Every minute of downtime hits harder in asset-heavy industries. For energy and industrial manufacturers, unreliable systems don’t just slow things down. They threaten margins, contracts, and operational stability.

McKinsey found that in energy and materials sectors, unplanned turnarounds can eat up 30–50% of maintenance budgets and slash production by up to 10%. When that’s the cost of inefficiency, your ERP acts as a strategic infrastructure.

Can it connect project controls with asset performance? Dispatch field techs and enforce SLAs across sites? Scale with compliance demands and aging infrastructure? In this article, we’ll break down IFS Cloud vs Epicor (Kinetic & Eclipse), and show which ERP fits your business model, not just your budget.

 

Overview of IFS and Epicor ERP Systems

IFS and Epicor both offer end-to-end ERP solutions, but they were built for different worlds. IFS focuses on organizations where assets, projects, and service operations define the business. Epicor, by contrast, targets traditional manufacturing and distribution workflows. For a broader comparison of leading platforms, explore our guide to the top ERP systems for manufacturing.

What is IFS ERP?

IFS Cloud is designed for complex environments where project control, asset uptime, and field service are core operations. It fits best in engineer-to-order (ETO) and make-to-order (MTO) manufacturing, as well as in energy, utilities, construction, and aerospace.

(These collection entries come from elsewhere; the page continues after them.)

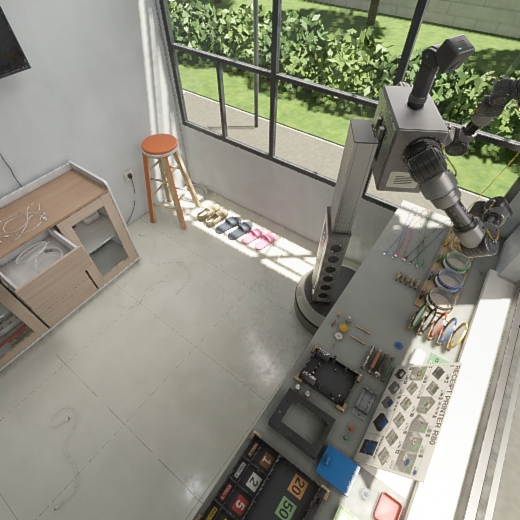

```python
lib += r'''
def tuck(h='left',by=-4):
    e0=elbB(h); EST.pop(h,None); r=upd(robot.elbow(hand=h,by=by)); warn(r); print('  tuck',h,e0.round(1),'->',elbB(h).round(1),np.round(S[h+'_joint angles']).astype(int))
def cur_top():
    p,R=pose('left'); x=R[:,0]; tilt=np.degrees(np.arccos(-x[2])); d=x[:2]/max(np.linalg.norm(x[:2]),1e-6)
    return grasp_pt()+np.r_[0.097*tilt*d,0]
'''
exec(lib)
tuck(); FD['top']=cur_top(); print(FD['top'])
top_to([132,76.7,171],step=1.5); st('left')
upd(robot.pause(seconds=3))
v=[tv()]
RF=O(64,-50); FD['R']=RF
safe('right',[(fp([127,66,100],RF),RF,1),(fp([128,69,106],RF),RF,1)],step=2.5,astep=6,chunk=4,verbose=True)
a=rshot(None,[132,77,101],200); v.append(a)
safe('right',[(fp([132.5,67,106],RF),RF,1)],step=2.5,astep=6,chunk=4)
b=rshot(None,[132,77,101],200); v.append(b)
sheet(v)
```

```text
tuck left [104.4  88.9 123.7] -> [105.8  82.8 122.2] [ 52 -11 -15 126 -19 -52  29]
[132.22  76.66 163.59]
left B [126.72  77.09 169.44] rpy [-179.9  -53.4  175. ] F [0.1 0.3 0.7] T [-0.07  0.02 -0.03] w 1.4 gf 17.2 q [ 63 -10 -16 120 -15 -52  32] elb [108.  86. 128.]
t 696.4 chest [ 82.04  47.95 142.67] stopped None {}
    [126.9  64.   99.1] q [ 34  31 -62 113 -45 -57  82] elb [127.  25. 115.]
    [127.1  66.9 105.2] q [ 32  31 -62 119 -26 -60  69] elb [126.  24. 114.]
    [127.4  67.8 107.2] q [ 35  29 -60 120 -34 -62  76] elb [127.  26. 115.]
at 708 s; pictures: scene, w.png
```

The platform brings project management, asset lifecycle tracking, and field operations into a single system. Financials, scheduling, and execution are connected in real time. Its enterprise asset management (EAM) capabilities cover preventive and condition-based maintenance, regulatory compliance, and long-term asset planning. Field service tools are native, with offline mobile access, GPS routing, and SLA monitoring built for distributed teams.

IFS also supports phased rollouts across global sites or business units, making it a strong fit for multi-entity firms with complex infrastructure and service demands. Learn how Astra Canyon helps implement IFS ERP for asset-heavy, service-driven operations.

What is Epicor ERP?

Epicor offers two main ERP platforms: Kinetic and Eclipse. Epicor Kinetic serves discrete manufacturers, particularly mid-sized firms in metal fabrication, industrial equipment, and high-tech sectors. It emphasizes production efficiency with tools for shop floor control, advanced planning and scheduling (APS), product configuration (CPQ), and integrations with MES and QMS.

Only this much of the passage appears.